The other big problem we've got, frankly, is liability concerns. And again we've tried to get approval through the Congress. Shelley has been involved with some of this -- we got it through the House, as I recall; we didn't get it through the Senate -- that would have capped non-economic damages, the medical liability system that would also, as I recall, have protected manufacturers of vaccine against excessive punitive damage awards if the FDA had approved the vaccine. And that failed in the Senate, and it was opposed by Senator Kerry and Senator Edwards. You come back to this area, in particular, we obviously are going to have to spend -- I think deal with medical liability reform before we'll find people willing to step up and take the risk of producing these kinds of products for the U.S. market. And it affects not only medicine.

The other day I was in northern Minnesota -- there's a company there didn't even exist 20 years ago. And this start-up -- two brothers started the company. It's now the second biggest producer of piston-driven airplanes in the United States, got 900 employees, great company, very successful. He said if it weren't for what he was having to pay in product liability insurance because of the threat of the trial lawyers, he could hire another 200 people. But that's the litigation cost that, in effect, is built into his business, that is getting siphoned off.

And of course, in the much broader area of medicine, and the OB/GYN -- I just got a letter the other day.

CONGRESSWOMAN MOORE CAPITO: Her husband is an OB/GYN.

THE VICE PRESIDENT: Then you know all the problems. I'm not telling you anything you don't know about. I think we've lost one out of four OB/GYN in my home state of Wyoming because of the cost, the rising cost of malpractice insurance. People in parts of the state now have to drive a hundred miles over to South Dakota to find a doctor who can provide adequate care when they're expecting a child. The main insurers have pulled out because it has just gotten too expensive for them to provide it -- can't get new docs to come into the state, and the ones that are there are having a tough time staying in business given what has happened because in Wyoming, at least up until now, there's a provision on the ballot in November, but until now hasn't been willing to cap and reform the trial lawyer -- the tort system, the medical malpractice system. So it's a big priority for us. We've gotten it through the House, not yet through the Senate, but we'll keep pushing it. Again, it's one of those areas where given John Edwards background, and John Kerry's past voting record, you're not going to see serious medical liability reform as long as the two of them are in business.

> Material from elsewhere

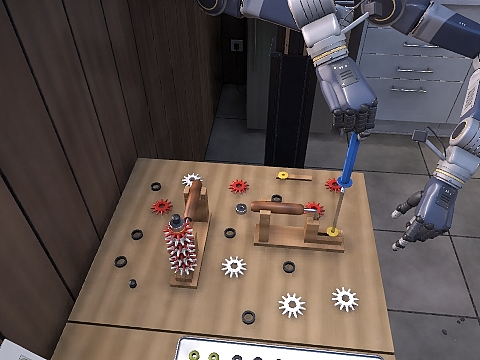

CONGRESSWOMAN MOORE CAPITO: Well, thank you, Mrs. Cheney, and Mr. Vice President. And to Rita and James, next time you guys next to ask the first question. I apologize that we didn't get to your questions. But I can't thank you enough for coming and giving us the intimacy of being able to ask you any question we would care to, and for your frankness in your answers.

We're so very proud of you and your service. I, as somebody who campaigns quite a bit, I'm amazed at your energy level. I don't know how you do it. But I appreciate it, and I know it's a sacrifice for you as a family. And I want you to know, as West Virginians, that we truly, truly appreciate it.

So thank you. (Applause.)

THE VICE PRESIDENT: We appreciate that very much, Shelley. And we very much look forward to having West Virginia once again in the Bush-Cheney column. (Applause.)